Dr. Deogratias Damas discusses the successful use of community drug distributors in IMA's Tanzania programs at the 2013 APHA Annual Conference.

Dr. Deogratias Damas discusses the successful use of community drug distributors in IMA’s Tanzania programs at the 2013 APHA Annual Conference.

IMA World Health/ Emily Esworthy

On Sunday, November 3, Senior Program Manager Dr. Deogratias Damas from IMA World Health Tanzania had the honor of facilitating a poster session at the 2013 APHA Annual Conference in Boston.

His poster was titled, “Empowering Communities to Deliver Public Health Interventions: Case Study of Community Drug Distributors (CDDs) in Tanzania.”

In Tanzania IMA, with the support from the USAID/RTI funded Envision program, has helped to train and manage more than 41,000 volunteer Community Drug Distributors (CDDs) who conduct the important annual mass drug administration campaigns at schools and community posts that help prevent and treat five neglected tropical diseases (NTDs) common in Tanzania. The Tanzania NTD Control Program (TZNTDCP), which is led by the Ministry of Health and Social Welfare, aims for every eligible person to take the drugs on an annual basis to control and eliminate these costly and debilitating diseases.

CDDs are volunteers selected by their communities to sensitize and educate their own community about MDAs and deliver the treatments door-to-door to all eligible community members in their designated areas. Each CDD receives the appropriate training, follow-up, tools and supervision from local health workers.

Through his poster, Dr. Damas shared the key results of empowering these local community members:

  • The use of local CDDs has enabled the program to reach remote villagesand populations which would otherwise be difficult to treat
  • Community involvement  in solving their own health problems has greatly facilitated community ownership of the program
  • Over 14 million doses of NTD preventing medication were distributed  between October 2011 and September 2012  in 13 regions of the country
  • Over 41,000 CDDs volunteered to serve their own communities between October 2011 and September 2012. All these completed the prescribed CDDs training.

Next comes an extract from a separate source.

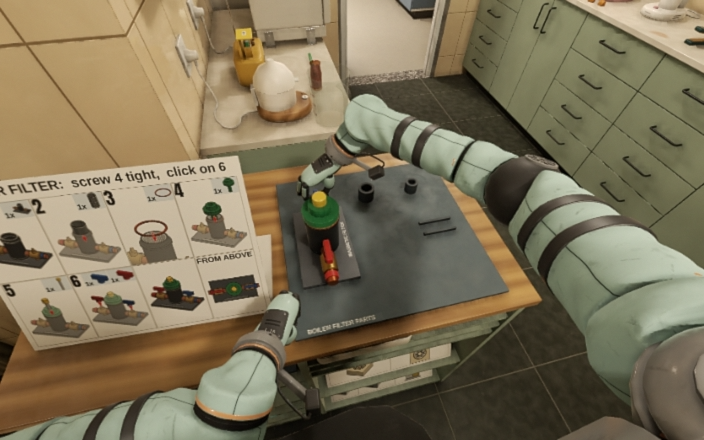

Through this project, Dr. Damas concluded that public health interventions targeting hard-to-reach communities should consider engaging community members at all stages of program planning, implementation, and monitoring and evaluation. The Tanzania NTD Control Program  provides a good example of how a large-scale program with complicated logistics can target the prevention of multiple diseases successfully through the combined effort of government, donors, partners, and local communities.

Congratulations to Dr. Damas for the opportunity of sharing this program’s success and lessons learned at APHA!